In the above embodiments, a cloudy state is used as an image, but a cloudy state may be used as an initial state and a transparent state may be used as an image. In addition, the recording layer material to which this invention can be applied is not limited to the materials in the examples, but may include recording materials using leuco dye as a coloring source, which provides reversible color tone changes only by controlling thermal energy, or optical energy. It can also be applied to recording materials that can undergo reversible state changes only by controlling.

Further, the recording and erasing means that can be applied to the recording apparatus of the present invention is not limited to the thermal head recording means and the laser beam recording means shown in the embodiments, but any energy imparting means that can modulate the output energy can be used. For example, it can be freely selected according to the recording layer material.

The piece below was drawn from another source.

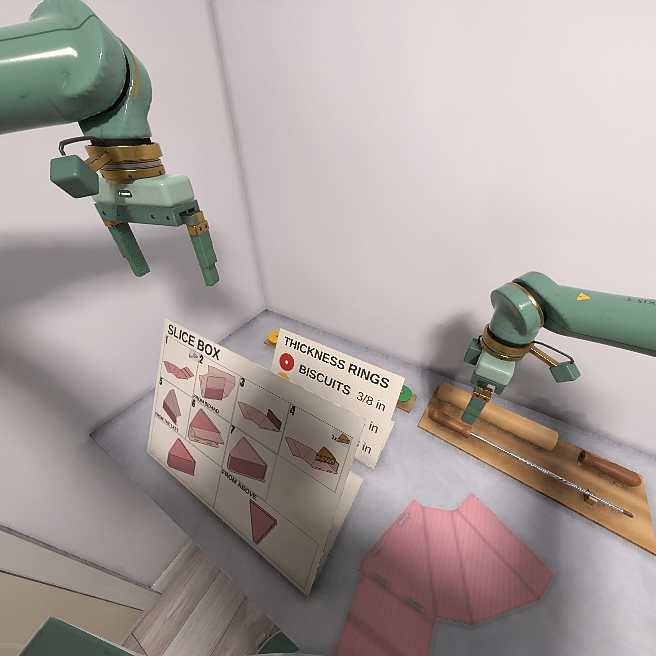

Furthermore, although this embodiment has been described using a recording medium in which a magnetic card as a portable storage medium is combined with a recording material whose visible state changes reversibly, IC
It is also possible to use it in combination with cards, optical cards, etc.

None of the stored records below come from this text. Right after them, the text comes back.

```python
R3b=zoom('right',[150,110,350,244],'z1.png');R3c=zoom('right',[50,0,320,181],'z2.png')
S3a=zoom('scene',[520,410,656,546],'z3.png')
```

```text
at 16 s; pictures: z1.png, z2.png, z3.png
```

As explained above, according to the recording apparatus of the present invention, it is possible to rewrite an image without erasing an already formed image in advance. The fact that direct rewriting is possible and that there is only one image recording means and one image erasing means also has the effect that the card entry direction or conveyance direction can be freely set. Furthermore, since image recording and image erasing are performed by the same means, the apparatus can be made smaller and simpler. Furthermore, since the recording and erasing of images are performed by the same means, the processing time required for recording and erasing image information is the same as the processing time necessary for recording image information or the processing time necessary for erasing image information. Since they can be made the same, the processing time required for recording and erasing image information can be significantly reduced.

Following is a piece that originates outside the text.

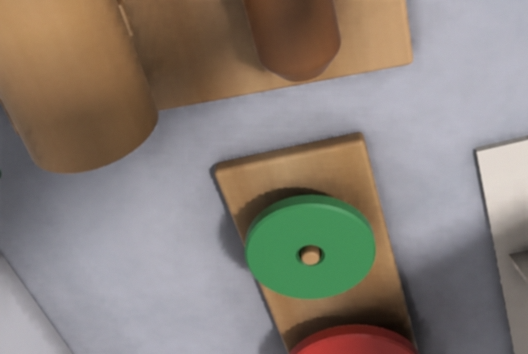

[Effects of the Invention] According to the recording device of the present invention, the device can be made smaller and the processing time can be shortened.

[Brief explanation of the drawing]

FIG. 1 is a diagram schematically showing a card processing device to which the recording device of the present invention is applied, FIG. 2 is a diagram for explaining the recording operation of the recording device of the present invention, and FIG. 3 is similar to FIG. FIG. 4 is a diagram showing the cross-sectional structure of a card used in the recording device of the present invention, and FIG. 5 is a diagram showing the recording layer of the card shown in FIG. 4. FIG. 6 is a schematic configuration diagram for explaining another embodiment of the recording apparatus of the present invention, and FIG. 7 is for explaining the recording operation of the apparatus shown in FIG. 6. This is a diagram. DESCRIPTION OF SYMBOLS 10... Recording medium, 13.36... Energy giving means, 20... Display part, 26... Magnetic recording layer, 28...
・Thermoreversible recording layer

Claims (2)

[Claims] (1) The first energy is applied to a portable recording medium in which information is visually recorded by applying a first energy, and the visible information is erased by applying a second energy. a first energy applying means for applying energy; a second energy applying means for applying the second energy; and the first energy applying means and the second energy applying means for applying the energy to the recording medium. What is claimed is: 1. A recording device comprising: control means for selectively controlling. (2) A portable recording medium in which information is visually recorded by applying the first energy and visually visible information is erased by applying the second energy. an energy applying means for applying a second energy; and control so that the energy applying means selectively applies the first energy and the second energy to the recording medium. A recording device characterized by comprising a control means.